It isn't often that the House of Commons sees fit to officially censure the media. It's bad enough that our politicians aren't eager to talk about corruption in Quebec, but what grates is that they don't want anyone else to talk about it, either.
Maclean's magazine recently published a cover story calling Quebec "the most corrupt province in Canada." As the magazine's editors have acknowledged, that contention can only be definitively proven with a statistical analysis, perhaps something akin to the country-level analyses carried out by Transparency International. But the article makes a solid prima facie case.
Whether you agree or disagree with the provocative headline or cover photo, the article can't be construed as hate literature or any other category of expression that might merit the attention of Parliament. It's a political analysis that raises important questions. In an accompanying column, Andrew Coyne summed it up: "Sponsorships, Shawinigate, the ghostly voters of the Gaspésie, Airbus: there's a pattern here, and it's useless to deny it." But, as politicians of all stripes have made clear, there are some questions that mustn't be asked -- some patterns that must go unnoticed.
Quebec Premier Jean Charest sent a letter denouncing those who promote "a simplistic and offensive thesis that Québecers are genetically incapable of acting with integrity." No one is saying anything of the kind. Rather, political observers are simply identifying factors that could create the conditions for scandals, including the tactics employed by separatist and federalist politicians. But by playing the "genetic" card, Charest cannily pushed the topic into taboo territory. He made it about Quebecers themselves -- and more specifically, about ethnicity -- when no one else did.
The House of Commons followed Charest's lead, passing a motion to express "its profound sadness at the prejudice displayed and the stereotypes employed by Maclean's magazine to denigrate the Quebec nation, its history and its institutions." This was passed without a vote being called. It passed by unanimous consent -- but only after the independent and principled Quebec MP André Arthur, who objected, was heckled and left the chamber.

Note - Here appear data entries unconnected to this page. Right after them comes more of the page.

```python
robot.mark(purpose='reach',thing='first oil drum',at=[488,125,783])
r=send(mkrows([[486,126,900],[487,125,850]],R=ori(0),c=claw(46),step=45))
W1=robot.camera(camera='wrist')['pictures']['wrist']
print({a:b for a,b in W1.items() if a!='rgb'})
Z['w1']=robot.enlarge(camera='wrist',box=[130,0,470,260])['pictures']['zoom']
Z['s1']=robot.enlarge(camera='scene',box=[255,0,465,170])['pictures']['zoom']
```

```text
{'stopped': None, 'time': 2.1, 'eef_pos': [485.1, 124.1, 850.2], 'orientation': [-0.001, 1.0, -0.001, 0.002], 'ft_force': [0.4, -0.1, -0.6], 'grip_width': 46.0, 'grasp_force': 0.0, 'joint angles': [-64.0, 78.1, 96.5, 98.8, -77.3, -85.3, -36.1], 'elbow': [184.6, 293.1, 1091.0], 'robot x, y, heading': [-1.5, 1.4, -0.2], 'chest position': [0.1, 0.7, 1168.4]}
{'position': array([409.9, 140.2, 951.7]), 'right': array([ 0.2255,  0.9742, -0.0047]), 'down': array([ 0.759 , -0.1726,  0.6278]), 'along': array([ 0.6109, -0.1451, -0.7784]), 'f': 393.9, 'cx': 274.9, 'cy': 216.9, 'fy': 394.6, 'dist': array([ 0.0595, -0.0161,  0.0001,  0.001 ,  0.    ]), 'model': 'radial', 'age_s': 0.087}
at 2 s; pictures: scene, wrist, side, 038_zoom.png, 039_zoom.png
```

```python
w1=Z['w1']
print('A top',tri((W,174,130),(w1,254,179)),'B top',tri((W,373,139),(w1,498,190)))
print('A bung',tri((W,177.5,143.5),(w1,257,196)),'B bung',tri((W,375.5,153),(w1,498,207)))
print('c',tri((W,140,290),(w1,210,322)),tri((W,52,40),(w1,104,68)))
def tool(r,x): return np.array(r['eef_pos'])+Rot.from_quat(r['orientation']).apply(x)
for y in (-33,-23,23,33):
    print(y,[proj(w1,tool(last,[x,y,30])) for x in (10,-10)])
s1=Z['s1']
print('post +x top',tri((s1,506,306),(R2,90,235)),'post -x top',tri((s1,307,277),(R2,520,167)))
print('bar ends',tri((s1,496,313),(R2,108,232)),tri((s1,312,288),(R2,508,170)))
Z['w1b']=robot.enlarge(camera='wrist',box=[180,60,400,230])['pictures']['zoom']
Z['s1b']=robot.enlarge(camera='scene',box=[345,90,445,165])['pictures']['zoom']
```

We hope the other MPs present, who did not object, at least take the time to read the media they denounce.
Now, it's true that politicians, like all Canadians, are entitled to express their opinions. The Citizen has received its fair share of angry letters-to-the-editor from disgruntled cabinet ministers -- and that's just fine. Of course, in a democracy less robust than Canada's, an official slap on the wrist from Parliament might be interpreted as an attempt to intimidate the press. But Canada's journalists don't intimidate easily. Still, the parliamentary motion is unsettling, because -- like Charest's letter -- it reframes the debate so that anyone who dares criticize a politician in Quebec can be called a bigot. In a country that prides itself on celebrating diversity, there are few epithets more damaging.
Charest is demanding an apology to Quebecers. Quebecers do indeed deserve an apology -- not from journalists but from politicians of the right and the left, politicians from federalist and separatist camps, politicians from Quebec and from the rest of Canada, none of whom want to talk about this issue. If they really respected the voters of Quebec, they'd be eager to root out corruption and put an end to naked attempts to buy support in the unity wars.
Instead, the political establishment is seizing on what it sees as one more opportunity to patronize Quebec voters -- and also to insult their intelligence and take their complacency for granted.